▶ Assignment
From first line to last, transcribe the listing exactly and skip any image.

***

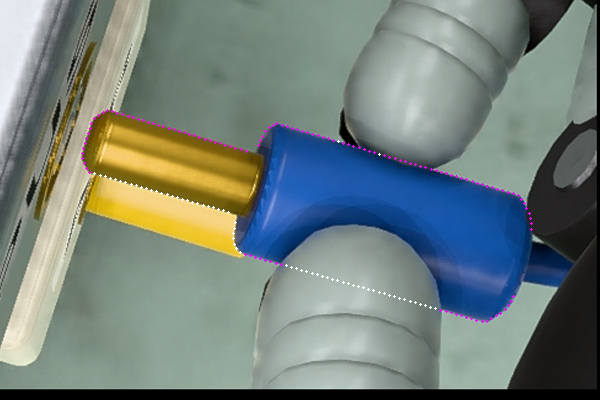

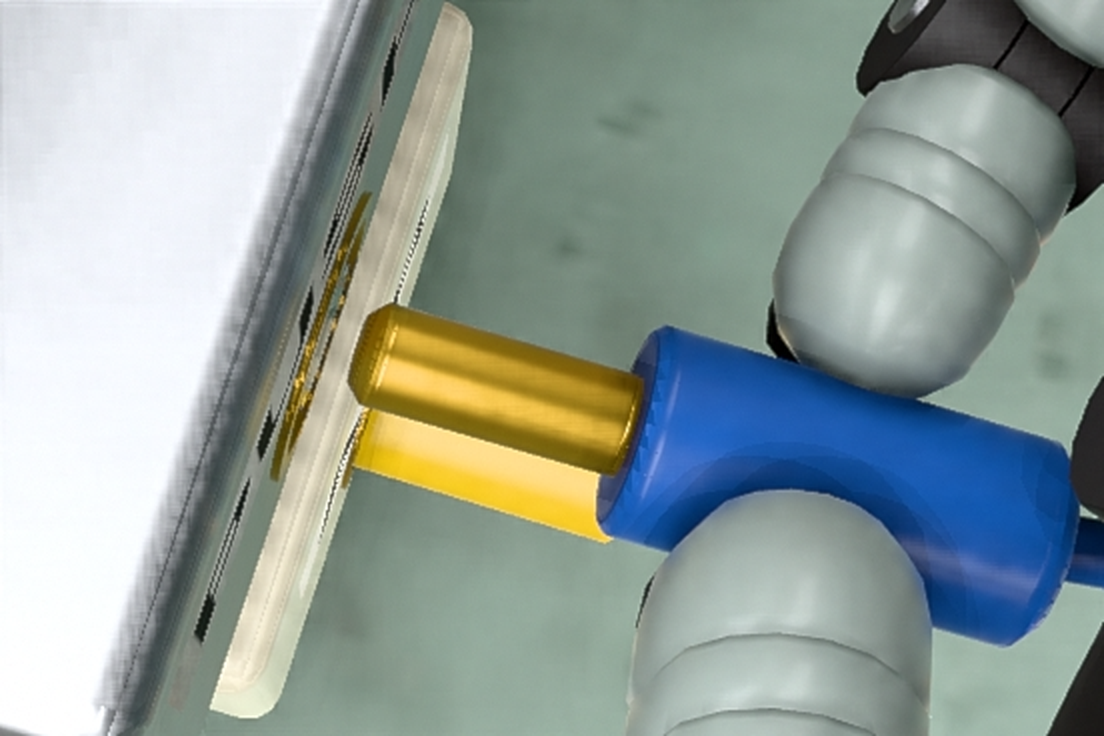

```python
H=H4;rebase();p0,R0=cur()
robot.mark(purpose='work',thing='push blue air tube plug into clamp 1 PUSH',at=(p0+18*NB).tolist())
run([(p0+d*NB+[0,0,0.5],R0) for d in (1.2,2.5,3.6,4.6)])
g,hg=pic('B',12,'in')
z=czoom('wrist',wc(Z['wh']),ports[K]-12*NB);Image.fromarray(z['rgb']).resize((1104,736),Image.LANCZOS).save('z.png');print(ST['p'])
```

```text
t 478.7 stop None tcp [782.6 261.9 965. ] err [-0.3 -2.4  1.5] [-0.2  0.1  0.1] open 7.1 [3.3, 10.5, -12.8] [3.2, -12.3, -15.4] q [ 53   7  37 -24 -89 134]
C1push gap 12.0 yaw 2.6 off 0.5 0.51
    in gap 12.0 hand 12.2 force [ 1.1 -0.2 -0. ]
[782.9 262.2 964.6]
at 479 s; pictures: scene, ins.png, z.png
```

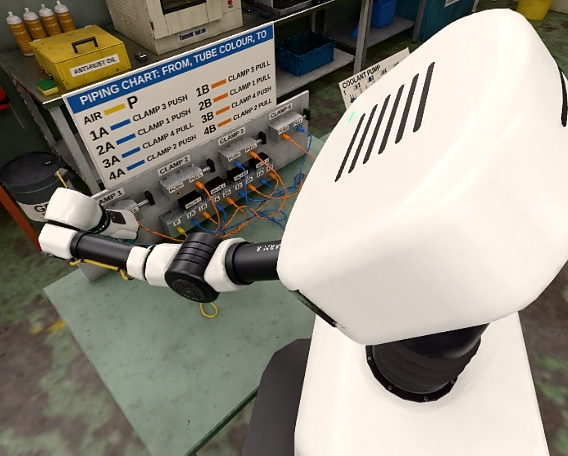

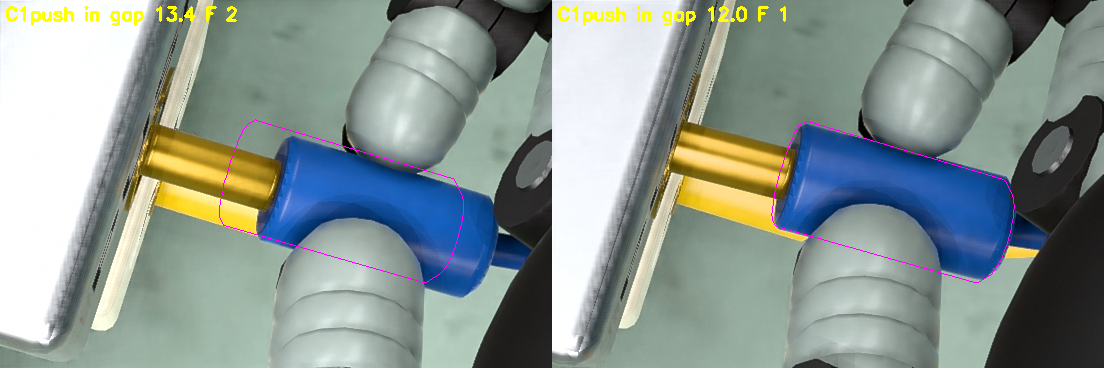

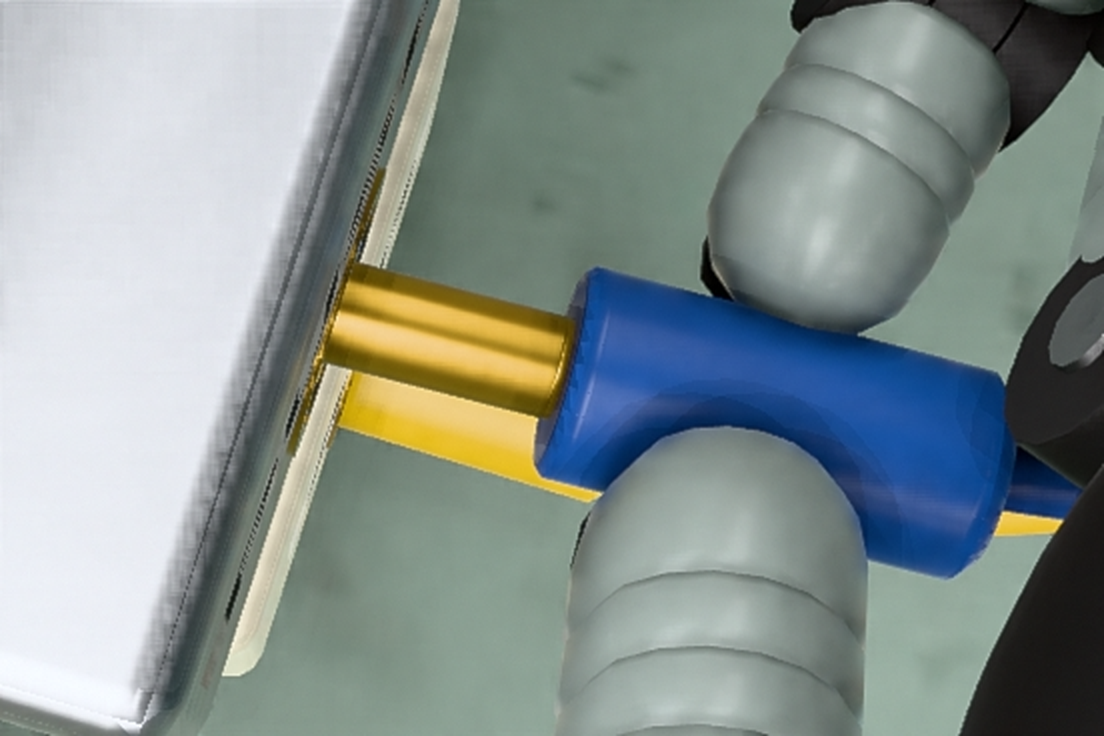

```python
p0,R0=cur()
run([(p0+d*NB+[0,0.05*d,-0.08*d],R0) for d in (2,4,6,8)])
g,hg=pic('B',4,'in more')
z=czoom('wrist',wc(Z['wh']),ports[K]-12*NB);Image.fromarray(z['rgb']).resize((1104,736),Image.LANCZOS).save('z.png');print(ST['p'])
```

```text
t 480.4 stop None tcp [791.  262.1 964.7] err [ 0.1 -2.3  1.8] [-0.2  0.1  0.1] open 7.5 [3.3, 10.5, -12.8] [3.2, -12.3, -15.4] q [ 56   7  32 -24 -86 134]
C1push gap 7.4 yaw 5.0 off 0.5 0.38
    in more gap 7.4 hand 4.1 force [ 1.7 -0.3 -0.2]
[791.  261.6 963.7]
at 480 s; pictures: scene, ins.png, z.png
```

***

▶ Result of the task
```python
H=H4;rebase();p0,R0=cur()
robot.mark(purpose='work',thing='push blue air tube plug into clamp 1 PUSH',at=(p0+18*NB).tolist())
run([(p0+d*NB+[0,0,0.5],R0) for d in (1.2,2.5,3.6,4.6)])
g,hg=pic('B',12,'in')
z=czoom('wrist',wc(Z['wh']),ports[K]-12*NB);Image.fromarray(z['rgb']).resize((1104,736),Image.LANCZOS).save('z.png');print(ST['p'])
```

```text
t 478.7 stop None tcp [782.6 261.9 965. ] err [-0.3 -2.4  1.5] [-0.2  0.1  0.1] open 7.1 [3.3, 10.5, -12.8] [3.2, -12.3, -15.4] q [ 53   7  37 -24 -89 134]
C1push gap 12.0 yaw 2.6 off 0.5 0.51
    in gap 12.0 hand 12.2 force [ 1.1 -0.2 -0. ]
[782.9 262.2 964.6]
at 479 s; pictures: scene, ins.png, z.png
```




```python
p0,R0=cur()
run([(p0+d*NB+[0,0.05*d,-0.08*d],R0) for d in (2,4,6,8)])
g,hg=pic('B',4,'in more')
z=czoom('wrist',wc(Z['wh']),ports[K]-12*NB);Image.fromarray(z['rgb']).resize((1104,736),Image.LANCZOS).save('z.png');print(ST['p'])
```

```text
t 480.4 stop None tcp [791.  262.1 964.7] err [ 0.1 -2.3  1.8] [-0.2  0.1  0.1] open 7.5 [3.3, 10.5, -12.8] [3.2, -12.3, -15.4] q [ 56   7  32 -24 -86 134]
C1push gap 7.4 yaw 5.0 off 0.5 0.38
    in more gap 7.4 hand 4.1 force [ 1.7 -0.3 -0.2]
[791.  261.6 963.7]
at 480 s; pictures: scene, ins.png, z.png
```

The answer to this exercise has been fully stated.